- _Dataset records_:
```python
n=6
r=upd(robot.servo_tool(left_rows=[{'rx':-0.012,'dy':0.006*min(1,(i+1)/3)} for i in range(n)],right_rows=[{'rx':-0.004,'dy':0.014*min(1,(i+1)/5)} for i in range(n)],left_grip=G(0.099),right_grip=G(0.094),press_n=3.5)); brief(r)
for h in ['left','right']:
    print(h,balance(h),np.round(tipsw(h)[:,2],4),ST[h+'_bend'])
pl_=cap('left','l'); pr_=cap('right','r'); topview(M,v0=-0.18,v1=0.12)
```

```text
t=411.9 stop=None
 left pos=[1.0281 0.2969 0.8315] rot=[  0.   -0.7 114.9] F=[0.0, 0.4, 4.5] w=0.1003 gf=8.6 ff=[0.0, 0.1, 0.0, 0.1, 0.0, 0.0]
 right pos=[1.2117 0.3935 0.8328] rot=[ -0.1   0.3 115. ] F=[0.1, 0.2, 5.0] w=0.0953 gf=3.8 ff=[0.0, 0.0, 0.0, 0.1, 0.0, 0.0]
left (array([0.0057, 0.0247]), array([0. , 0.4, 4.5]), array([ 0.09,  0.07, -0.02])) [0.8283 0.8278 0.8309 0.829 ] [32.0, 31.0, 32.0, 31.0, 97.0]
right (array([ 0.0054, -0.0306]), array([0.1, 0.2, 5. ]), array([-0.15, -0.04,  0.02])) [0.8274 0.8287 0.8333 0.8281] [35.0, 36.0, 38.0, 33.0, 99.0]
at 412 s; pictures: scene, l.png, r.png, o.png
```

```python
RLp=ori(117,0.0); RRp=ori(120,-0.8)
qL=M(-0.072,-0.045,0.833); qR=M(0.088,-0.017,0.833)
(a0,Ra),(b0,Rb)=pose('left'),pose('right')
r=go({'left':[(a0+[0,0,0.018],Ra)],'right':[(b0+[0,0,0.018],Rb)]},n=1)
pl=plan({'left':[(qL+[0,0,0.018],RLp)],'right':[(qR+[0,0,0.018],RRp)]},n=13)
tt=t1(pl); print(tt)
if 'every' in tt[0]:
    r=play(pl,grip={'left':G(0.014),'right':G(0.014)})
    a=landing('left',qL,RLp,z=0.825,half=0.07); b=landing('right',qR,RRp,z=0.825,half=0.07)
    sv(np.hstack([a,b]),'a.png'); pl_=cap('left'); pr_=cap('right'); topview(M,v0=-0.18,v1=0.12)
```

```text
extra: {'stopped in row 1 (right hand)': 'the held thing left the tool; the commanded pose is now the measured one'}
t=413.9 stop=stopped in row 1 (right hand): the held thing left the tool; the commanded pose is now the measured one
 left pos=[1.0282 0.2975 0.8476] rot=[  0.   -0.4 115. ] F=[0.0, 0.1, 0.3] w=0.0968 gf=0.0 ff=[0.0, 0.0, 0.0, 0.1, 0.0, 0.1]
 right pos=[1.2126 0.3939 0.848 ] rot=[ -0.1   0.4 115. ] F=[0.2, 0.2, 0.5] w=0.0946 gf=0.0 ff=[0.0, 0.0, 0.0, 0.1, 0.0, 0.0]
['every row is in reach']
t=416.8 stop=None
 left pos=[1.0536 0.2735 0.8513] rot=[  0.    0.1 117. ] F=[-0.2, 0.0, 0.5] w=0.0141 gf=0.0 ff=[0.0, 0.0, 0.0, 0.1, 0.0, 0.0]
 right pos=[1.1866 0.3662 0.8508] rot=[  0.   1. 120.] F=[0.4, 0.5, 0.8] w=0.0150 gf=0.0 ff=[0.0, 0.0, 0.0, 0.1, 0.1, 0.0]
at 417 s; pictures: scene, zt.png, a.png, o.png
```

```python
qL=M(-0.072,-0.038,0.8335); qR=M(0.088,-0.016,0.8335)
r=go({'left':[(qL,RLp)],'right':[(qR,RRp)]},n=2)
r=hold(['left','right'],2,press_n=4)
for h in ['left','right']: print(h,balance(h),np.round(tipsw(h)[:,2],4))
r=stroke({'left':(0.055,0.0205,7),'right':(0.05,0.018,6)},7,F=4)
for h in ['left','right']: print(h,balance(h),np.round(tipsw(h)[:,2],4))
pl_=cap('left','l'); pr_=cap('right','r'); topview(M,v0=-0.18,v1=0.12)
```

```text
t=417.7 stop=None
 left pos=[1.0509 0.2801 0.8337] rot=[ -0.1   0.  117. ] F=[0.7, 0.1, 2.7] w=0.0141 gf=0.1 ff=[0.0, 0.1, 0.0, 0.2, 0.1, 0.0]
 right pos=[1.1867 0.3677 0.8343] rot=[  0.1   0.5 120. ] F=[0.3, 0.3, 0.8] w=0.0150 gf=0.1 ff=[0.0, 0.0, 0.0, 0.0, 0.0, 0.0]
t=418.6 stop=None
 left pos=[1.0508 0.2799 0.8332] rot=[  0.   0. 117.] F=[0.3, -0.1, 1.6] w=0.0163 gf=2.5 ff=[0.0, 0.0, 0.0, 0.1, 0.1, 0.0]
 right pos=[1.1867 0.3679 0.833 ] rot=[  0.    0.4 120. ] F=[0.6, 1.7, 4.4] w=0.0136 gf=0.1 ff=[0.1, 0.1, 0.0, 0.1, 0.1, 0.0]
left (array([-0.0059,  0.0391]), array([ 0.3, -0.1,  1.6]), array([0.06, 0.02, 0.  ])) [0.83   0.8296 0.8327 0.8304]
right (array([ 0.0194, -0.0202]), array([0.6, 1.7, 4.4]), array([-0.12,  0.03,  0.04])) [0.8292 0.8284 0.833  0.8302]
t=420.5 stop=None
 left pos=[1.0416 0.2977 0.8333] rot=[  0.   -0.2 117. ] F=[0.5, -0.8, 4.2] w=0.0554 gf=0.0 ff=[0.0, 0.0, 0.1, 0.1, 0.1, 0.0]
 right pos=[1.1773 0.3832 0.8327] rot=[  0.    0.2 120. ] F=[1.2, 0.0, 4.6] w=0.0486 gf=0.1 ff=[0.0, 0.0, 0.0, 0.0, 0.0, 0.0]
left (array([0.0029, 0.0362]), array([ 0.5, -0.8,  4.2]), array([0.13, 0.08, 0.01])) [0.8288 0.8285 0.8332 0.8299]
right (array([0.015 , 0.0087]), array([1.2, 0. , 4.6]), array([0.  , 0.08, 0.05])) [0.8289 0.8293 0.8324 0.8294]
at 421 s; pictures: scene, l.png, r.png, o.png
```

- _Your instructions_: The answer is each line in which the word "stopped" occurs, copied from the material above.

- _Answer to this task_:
extra: {'stopped in row 1 (right hand)': 'the held thing left the tool; the commanded pose is now the measured one'}
t=413.9 stop=stopped in row 1 (right hand): the held thing left the tool; the commanded pose is now the measured one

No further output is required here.